Ammonia-oxidizing bacteria are the primary N2O producers in long-time tillage and fertilization of dryland calcareous soil

Human intervention in agriculture, such as tillage and fertilization, could result in major changes of N2O emissions that understanding the N2O emission mechanism is of great significance in reducing the N2O emissions of the agricultural system. In this work, we focused on the conventional tillage practice and straw return practice used in the spring maize production system of this region and compared them by the addition of 3,4-dimethylpyrazole phosphate (DMPP) to explore the N2O emission mechanism of the farmland. Compared with conventional farming, straw return significantly increased the N2O emissions from the soil. Soil pH had important effects on soil N2O emissions through its influence on the ammonia oxidizer community. In addition, DMPP was used to distinguish N2O emissions driven by ammonia-oxidizing archaea (AOA) and ammonia-oxidizing bacteria (AOB), and the results showed that AOB were the dominant factor regulating N2O emissions after receiving nitrogen from an external source in dryland farming calcareous soil.
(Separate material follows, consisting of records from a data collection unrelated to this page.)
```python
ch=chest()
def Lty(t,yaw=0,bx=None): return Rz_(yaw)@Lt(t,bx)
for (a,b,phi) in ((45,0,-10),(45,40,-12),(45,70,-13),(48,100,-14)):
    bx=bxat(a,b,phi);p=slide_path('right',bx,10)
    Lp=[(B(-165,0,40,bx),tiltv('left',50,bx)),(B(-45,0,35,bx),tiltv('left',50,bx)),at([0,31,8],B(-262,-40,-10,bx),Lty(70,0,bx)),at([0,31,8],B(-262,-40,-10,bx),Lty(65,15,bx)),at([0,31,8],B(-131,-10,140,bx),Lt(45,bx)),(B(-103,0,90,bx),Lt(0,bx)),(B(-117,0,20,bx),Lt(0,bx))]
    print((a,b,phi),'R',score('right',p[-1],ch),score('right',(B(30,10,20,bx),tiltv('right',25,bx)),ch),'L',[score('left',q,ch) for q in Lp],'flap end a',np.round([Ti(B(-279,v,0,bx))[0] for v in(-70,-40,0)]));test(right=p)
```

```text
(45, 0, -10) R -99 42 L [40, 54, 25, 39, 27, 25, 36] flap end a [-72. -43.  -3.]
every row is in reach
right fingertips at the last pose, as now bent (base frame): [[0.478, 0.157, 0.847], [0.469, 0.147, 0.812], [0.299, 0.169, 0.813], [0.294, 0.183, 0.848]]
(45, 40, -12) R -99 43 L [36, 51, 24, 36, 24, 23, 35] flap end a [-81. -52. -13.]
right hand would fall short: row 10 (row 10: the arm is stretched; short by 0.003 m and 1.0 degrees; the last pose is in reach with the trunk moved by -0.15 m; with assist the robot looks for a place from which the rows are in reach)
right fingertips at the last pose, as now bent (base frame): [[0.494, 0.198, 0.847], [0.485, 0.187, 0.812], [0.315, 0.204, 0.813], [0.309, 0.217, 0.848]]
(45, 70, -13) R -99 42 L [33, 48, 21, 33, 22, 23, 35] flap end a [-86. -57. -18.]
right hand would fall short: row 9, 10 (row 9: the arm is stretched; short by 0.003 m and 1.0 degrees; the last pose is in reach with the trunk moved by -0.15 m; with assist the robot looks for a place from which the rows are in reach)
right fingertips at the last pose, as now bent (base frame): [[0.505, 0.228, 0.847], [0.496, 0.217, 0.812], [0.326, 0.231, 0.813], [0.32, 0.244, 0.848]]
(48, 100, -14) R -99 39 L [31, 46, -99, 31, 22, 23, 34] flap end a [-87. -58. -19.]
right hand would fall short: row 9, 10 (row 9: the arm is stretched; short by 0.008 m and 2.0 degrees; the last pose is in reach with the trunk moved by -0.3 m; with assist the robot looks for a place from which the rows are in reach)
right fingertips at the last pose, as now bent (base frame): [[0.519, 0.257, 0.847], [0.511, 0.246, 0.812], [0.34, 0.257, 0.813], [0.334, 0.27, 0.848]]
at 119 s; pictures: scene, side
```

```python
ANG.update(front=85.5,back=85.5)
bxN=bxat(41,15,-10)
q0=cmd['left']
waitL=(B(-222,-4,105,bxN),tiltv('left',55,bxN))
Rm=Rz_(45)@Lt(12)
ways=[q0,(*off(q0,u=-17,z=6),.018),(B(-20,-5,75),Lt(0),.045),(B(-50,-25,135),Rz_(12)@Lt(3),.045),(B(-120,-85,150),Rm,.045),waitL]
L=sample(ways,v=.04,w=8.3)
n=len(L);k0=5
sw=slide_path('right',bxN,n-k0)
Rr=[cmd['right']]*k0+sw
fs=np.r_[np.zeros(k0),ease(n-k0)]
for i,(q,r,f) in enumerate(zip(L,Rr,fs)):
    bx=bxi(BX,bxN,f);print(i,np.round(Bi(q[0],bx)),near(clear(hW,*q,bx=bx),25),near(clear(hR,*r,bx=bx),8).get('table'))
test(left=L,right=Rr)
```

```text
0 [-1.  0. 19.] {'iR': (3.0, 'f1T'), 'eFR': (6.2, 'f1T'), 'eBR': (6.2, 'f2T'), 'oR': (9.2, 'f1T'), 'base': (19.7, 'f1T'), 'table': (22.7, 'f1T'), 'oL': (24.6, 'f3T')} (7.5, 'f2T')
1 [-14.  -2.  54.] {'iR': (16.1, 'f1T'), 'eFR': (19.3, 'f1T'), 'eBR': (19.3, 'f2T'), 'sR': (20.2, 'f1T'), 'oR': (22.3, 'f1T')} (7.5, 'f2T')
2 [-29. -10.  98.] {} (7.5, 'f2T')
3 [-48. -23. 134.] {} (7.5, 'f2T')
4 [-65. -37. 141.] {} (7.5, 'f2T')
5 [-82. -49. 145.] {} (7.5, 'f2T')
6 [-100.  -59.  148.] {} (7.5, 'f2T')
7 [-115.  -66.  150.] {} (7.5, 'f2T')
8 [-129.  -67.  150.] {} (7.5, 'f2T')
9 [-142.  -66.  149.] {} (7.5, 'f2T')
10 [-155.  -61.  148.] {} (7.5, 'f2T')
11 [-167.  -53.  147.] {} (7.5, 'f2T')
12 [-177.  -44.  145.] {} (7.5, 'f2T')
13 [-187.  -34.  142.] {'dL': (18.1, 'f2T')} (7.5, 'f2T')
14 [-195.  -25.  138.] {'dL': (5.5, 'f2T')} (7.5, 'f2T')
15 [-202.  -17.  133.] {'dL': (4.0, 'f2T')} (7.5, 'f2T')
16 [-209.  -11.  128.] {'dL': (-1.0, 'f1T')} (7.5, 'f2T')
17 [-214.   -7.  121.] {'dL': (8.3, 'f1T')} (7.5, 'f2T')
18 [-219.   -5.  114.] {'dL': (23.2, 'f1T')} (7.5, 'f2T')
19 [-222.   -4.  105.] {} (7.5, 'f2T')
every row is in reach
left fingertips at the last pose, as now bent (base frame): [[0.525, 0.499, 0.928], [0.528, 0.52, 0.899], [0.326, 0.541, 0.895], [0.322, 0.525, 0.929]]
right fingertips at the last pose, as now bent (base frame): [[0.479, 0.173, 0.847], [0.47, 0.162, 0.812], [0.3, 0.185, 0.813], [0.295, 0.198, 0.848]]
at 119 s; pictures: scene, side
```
Through the analyses of soil AOB community composition and the aggregated boosted tree (ABT) model for N2O emissions, Nitrosospira Cluster 3a.2 was found to be the main driving force of soil N2O emissions in AOB communities. These findings will help better understand the physiochemical and biological mechanisms underlying the N2O emissions of agricultural soils and provide insight for reducing the negative impact of agricultural production systems on the ecological environment.